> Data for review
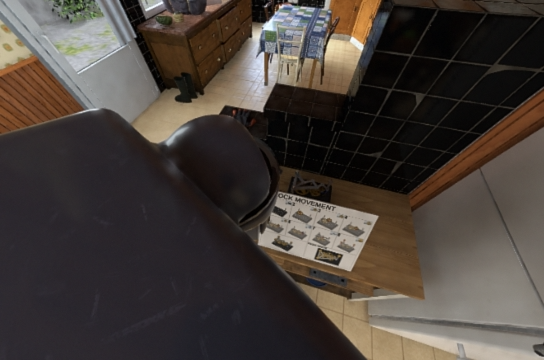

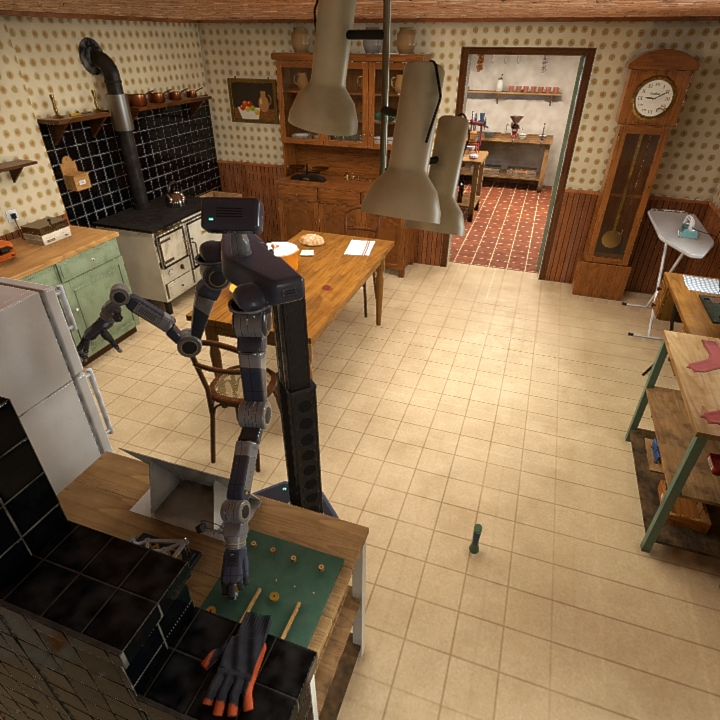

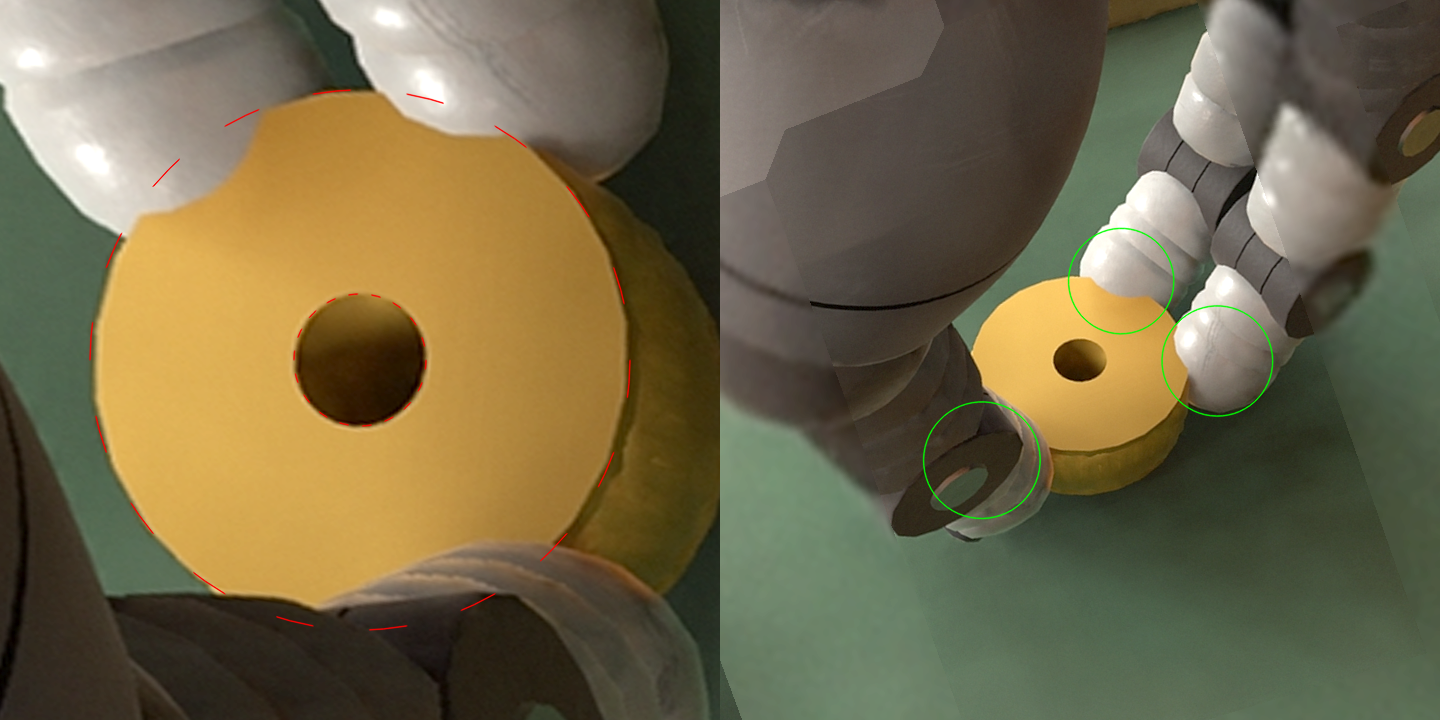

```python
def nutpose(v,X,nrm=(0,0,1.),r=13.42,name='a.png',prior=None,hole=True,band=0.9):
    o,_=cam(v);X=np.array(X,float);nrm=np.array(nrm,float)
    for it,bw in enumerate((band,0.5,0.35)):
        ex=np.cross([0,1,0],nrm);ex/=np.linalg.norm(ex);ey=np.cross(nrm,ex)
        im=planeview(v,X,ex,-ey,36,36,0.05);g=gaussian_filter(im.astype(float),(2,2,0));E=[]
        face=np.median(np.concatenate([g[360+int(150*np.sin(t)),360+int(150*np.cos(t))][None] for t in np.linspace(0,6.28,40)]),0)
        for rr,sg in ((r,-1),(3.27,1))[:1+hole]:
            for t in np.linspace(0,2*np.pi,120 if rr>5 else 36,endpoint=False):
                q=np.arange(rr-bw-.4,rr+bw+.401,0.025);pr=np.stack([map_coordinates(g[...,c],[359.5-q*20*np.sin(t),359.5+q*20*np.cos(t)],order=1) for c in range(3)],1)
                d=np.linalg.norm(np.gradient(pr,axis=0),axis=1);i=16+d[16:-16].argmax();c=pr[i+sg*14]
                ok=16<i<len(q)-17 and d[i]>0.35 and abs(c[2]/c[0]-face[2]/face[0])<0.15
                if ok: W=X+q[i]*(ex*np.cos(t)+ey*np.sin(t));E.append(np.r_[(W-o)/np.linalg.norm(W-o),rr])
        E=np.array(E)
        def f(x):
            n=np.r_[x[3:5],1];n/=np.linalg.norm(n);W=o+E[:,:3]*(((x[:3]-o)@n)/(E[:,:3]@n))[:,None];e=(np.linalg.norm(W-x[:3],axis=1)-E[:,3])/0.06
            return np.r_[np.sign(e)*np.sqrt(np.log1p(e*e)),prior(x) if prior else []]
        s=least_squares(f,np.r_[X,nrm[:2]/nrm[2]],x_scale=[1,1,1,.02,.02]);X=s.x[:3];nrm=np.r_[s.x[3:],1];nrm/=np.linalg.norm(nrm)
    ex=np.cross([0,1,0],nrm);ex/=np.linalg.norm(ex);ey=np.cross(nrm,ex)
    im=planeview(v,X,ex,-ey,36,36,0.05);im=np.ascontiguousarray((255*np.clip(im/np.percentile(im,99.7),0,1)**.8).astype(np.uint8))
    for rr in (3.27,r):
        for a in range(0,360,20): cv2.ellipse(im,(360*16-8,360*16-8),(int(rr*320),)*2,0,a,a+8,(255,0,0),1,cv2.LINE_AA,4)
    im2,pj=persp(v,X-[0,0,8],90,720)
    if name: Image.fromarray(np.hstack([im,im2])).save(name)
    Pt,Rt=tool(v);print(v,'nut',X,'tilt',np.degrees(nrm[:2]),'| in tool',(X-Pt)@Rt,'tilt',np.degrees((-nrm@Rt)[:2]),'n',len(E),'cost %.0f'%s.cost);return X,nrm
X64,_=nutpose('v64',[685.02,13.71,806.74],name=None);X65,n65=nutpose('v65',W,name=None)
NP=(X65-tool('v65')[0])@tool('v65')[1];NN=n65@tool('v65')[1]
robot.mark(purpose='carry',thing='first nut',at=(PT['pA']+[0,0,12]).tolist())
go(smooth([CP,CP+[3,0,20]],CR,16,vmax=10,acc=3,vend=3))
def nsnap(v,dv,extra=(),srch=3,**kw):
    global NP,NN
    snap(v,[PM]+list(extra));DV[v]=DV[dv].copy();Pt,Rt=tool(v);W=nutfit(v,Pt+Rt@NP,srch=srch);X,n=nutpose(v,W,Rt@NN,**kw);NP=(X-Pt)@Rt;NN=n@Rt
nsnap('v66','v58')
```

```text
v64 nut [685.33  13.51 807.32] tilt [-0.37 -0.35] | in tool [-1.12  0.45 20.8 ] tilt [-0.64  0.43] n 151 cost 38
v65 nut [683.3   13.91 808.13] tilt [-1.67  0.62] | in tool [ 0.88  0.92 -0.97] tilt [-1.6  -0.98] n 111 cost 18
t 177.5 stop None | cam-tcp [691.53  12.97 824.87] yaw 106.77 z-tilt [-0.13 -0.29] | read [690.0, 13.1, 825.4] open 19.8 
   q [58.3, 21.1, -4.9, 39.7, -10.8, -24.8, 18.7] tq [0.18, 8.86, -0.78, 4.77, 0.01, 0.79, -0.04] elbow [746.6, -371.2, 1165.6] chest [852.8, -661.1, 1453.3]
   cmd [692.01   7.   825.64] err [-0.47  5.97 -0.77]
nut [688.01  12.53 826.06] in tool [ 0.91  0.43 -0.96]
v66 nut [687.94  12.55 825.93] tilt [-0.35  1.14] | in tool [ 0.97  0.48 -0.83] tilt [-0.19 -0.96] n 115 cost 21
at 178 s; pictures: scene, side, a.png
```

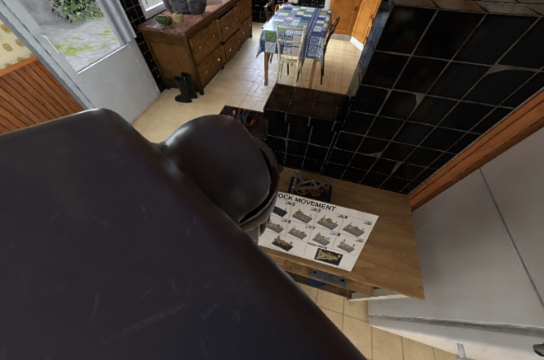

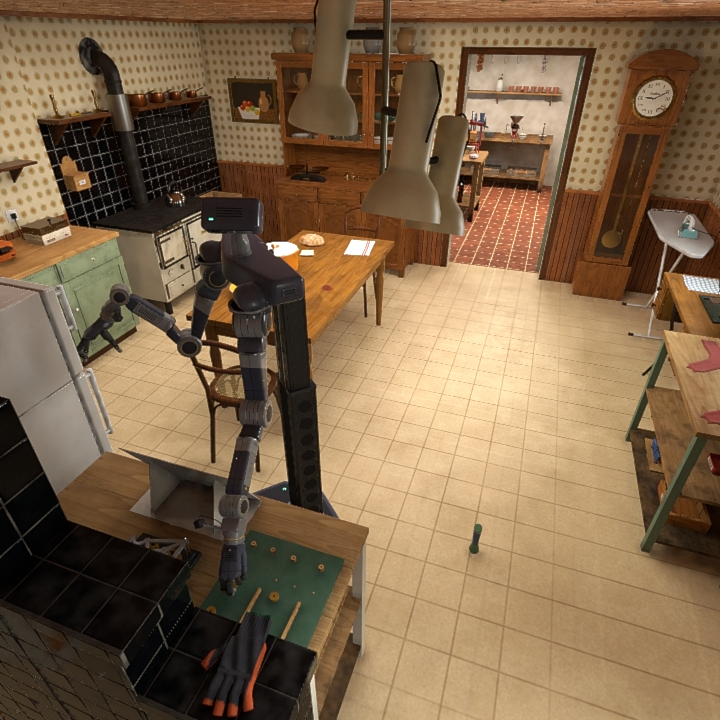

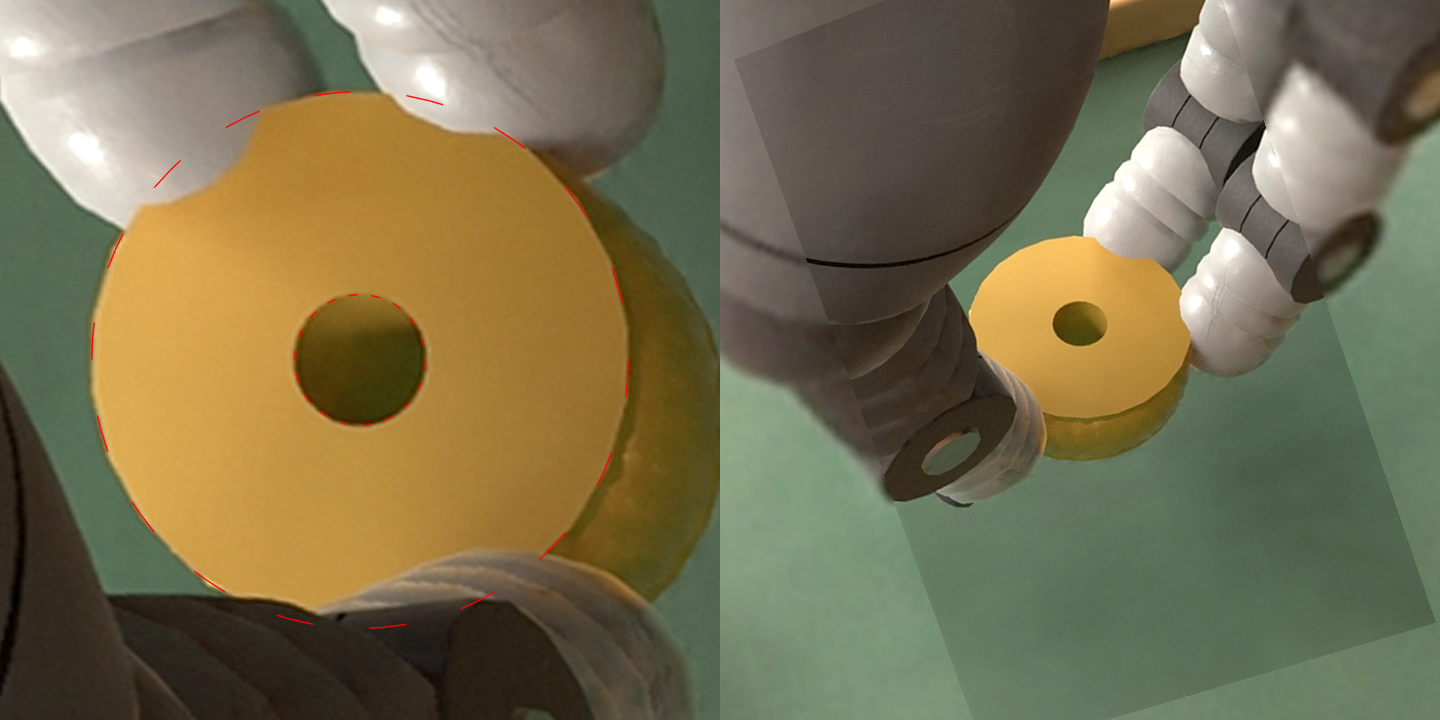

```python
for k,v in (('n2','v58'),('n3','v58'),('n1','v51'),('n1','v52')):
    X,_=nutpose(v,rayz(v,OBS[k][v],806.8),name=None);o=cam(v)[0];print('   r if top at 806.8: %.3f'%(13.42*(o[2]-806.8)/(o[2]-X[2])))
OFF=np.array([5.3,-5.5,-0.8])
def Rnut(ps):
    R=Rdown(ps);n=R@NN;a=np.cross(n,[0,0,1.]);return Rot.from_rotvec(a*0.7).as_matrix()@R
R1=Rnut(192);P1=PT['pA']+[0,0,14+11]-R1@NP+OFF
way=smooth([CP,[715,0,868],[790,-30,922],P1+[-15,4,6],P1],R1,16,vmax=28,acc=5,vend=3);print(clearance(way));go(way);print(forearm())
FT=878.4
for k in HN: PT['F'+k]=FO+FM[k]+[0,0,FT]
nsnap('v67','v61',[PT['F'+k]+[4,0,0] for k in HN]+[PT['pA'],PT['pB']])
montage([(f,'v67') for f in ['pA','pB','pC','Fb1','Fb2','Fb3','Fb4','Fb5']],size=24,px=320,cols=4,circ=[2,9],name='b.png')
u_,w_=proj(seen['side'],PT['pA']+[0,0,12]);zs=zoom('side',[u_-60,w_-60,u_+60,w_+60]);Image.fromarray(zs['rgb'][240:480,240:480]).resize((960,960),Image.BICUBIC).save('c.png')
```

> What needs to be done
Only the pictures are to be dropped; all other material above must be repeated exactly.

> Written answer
```python
def nutpose(v,X,nrm=(0,0,1.),r=13.42,name='a.png',prior=None,hole=True,band=0.9):
    o,_=cam(v);X=np.array(X,float);nrm=np.array(nrm,float)
    for it,bw in enumerate((band,0.5,0.35)):
        ex=np.cross([0,1,0],nrm);ex/=np.linalg.norm(ex);ey=np.cross(nrm,ex)
        im=planeview(v,X,ex,-ey,36,36,0.05);g=gaussian_filter(im.astype(float),(2,2,0));E=[]
        face=np.median(np.concatenate([g[360+int(150*np.sin(t)),360+int(150*np.cos(t))][None] for t in np.linspace(0,6.28,40)]),0)
        for rr,sg in ((r,-1),(3.27,1))[:1+hole]:
            for t in np.linspace(0,2*np.pi,120 if rr>5 else 36,endpoint=False):
                q=np.arange(rr-bw-.4,rr+bw+.401,0.025);pr=np.stack([map_coordinates(g[...,c],[359.5-q*20*np.sin(t),359.5+q*20*np.cos(t)],order=1) for c in range(3)],1)
                d=np.linalg.norm(np.gradient(pr,axis=0),axis=1);i=16+d[16:-16].argmax();c=pr[i+sg*14]
                ok=16<i<len(q)-17 and d[i]>0.35 and abs(c[2]/c[0]-face[2]/face[0])<0.15
                if ok: W=X+q[i]*(ex*np.cos(t)+ey*np.sin(t));E.append(np.r_[(W-o)/np.linalg.norm(W-o),rr])
        E=np.array(E)
        def f(x):
            n=np.r_[x[3:5],1];n/=np.linalg.norm(n);W=o+E[:,:3]*(((x[:3]-o)@n)/(E[:,:3]@n))[:,None];e=(np.linalg.norm(W-x[:3],axis=1)-E[:,3])/0.06
            return np.r_[np.sign(e)*np.sqrt(np.log1p(e*e)),prior(x) if prior else []]
        s=least_squares(f,np.r_[X,nrm[:2]/nrm[2]],x_scale=[1,1,1,.02,.02]);X=s.x[:3];nrm=np.r_[s.x[3:],1];nrm/=np.linalg.norm(nrm)
    ex=np.cross([0,1,0],nrm);ex/=np.linalg.norm(ex);ey=np.cross(nrm,ex)
    im=planeview(v,X,ex,-ey,36,36,0.05);im=np.ascontiguousarray((255*np.clip(im/np.percentile(im,99.7),0,1)**.8).astype(np.uint8))
    for rr in (3.27,r):
        for a in range(0,360,20): cv2.ellipse(im,(360*16-8,360*16-8),(int(rr*320),)*2,0,a,a+8,(255,0,0),1,cv2.LINE_AA,4)
    im2,pj=persp(v,X-[0,0,8],90,720)
    if name: Image.fromarray(np.hstack([im,im2])).save(name)
    Pt,Rt=tool(v);print(v,'nut',X,'tilt',np.degrees(nrm[:2]),'| in tool',(X-Pt)@Rt,'tilt',np.degrees((-nrm@Rt)[:2]),'n',len(E),'cost %.0f'%s.cost);return X,nrm
X64,_=nutpose('v64',[685.02,13.71,806.74],name=None);X65,n65=nutpose('v65',W,name=None)
NP=(X65-tool('v65')[0])@tool('v65')[1];NN=n65@tool('v65')[1]
robot.mark(purpose='carry',thing='first nut',at=(PT['pA']+[0,0,12]).tolist())
go(smooth([CP,CP+[3,0,20]],CR,16,vmax=10,acc=3,vend=3))
def nsnap(v,dv,extra=(),srch=3,**kw):
    global NP,NN
    snap(v,[PM]+list(extra));DV[v]=DV[dv].copy();Pt,Rt=tool(v);W=nutfit(v,Pt+Rt@NP,srch=srch);X,n=nutpose(v,W,Rt@NN,**kw);NP=(X-Pt)@Rt;NN=n@Rt
nsnap('v66','v58')
```

```text
v64 nut [685.33  13.51 807.32] tilt [-0.37 -0.35] | in tool [-1.12  0.45 20.8 ] tilt [-0.64  0.43] n 151 cost 38
v65 nut [683.3   13.91 808.13] tilt [-1.67  0.62] | in tool [ 0.88  0.92 -0.97] tilt [-1.6  -0.98] n 111 cost 18
t 177.5 stop None | cam-tcp [691.53  12.97 824.87] yaw 106.77 z-tilt [-0.13 -0.29] | read [690.0, 13.1, 825.4] open 19.8 
   q [58.3, 21.1, -4.9, 39.7, -10.8, -24.8, 18.7] tq [0.18, 8.86, -0.78, 4.77, 0.01, 0.79, -0.04] elbow [746.6, -371.2, 1165.6] chest [852.8, -661.1, 1453.3]
   cmd [692.01   7.   825.64] err [-0.47  5.97 -0.77]
nut [688.01  12.53 826.06] in tool [ 0.91  0.43 -0.96]
v66 nut [687.94  12.55 825.93] tilt [-0.35  1.14] | in tool [ 0.97  0.48 -0.83] tilt [-0.19 -0.96] n 115 cost 21
at 178 s; pictures: scene, side, a.png
```




```python
for k,v in (('n2','v58'),('n3','v58'),('n1','v51'),('n1','v52')):
    X,_=nutpose(v,rayz(v,OBS[k][v],806.8),name=None);o=cam(v)[0];print('   r if top at 806.8: %.3f'%(13.42*(o[2]-806.8)/(o[2]-X[2])))
OFF=np.array([5.3,-5.5,-0.8])
def Rnut(ps):
    R=Rdown(ps);n=R@NN;a=np.cross(n,[0,0,1.]);return Rot.from_rotvec(a*0.7).as_matrix()@R
R1=Rnut(192);P1=PT['pA']+[0,0,14+11]-R1@NP+OFF
way=smooth([CP,[715,0,868],[790,-30,922],P1+[-15,4,6],P1],R1,16,vmax=28,acc=5,vend=3);print(clearance(way));go(way);print(forearm())
FT=878.4
for k in HN: PT['F'+k]=FO+FM[k]+[0,0,FT]
nsnap('v67','v61',[PT['F'+k]+[4,0,0] for k in HN]+[PT['pA'],PT['pB']])
montage([(f,'v67') for f in ['pA','pB','pC','Fb1','Fb2','Fb3','Fb4','Fb5']],size=24,px=320,cols=4,circ=[2,9],name='b.png')
u_,w_=proj(seen['side'],PT['pA']+[0,0,12]);zs=zoom('side',[u_-60,w_-60,u_+60,w_+60]);Image.fromarray(zs['rgb'][240:480,240:480]).resize((960,960),Image.BICUBIC).save('c.png')
```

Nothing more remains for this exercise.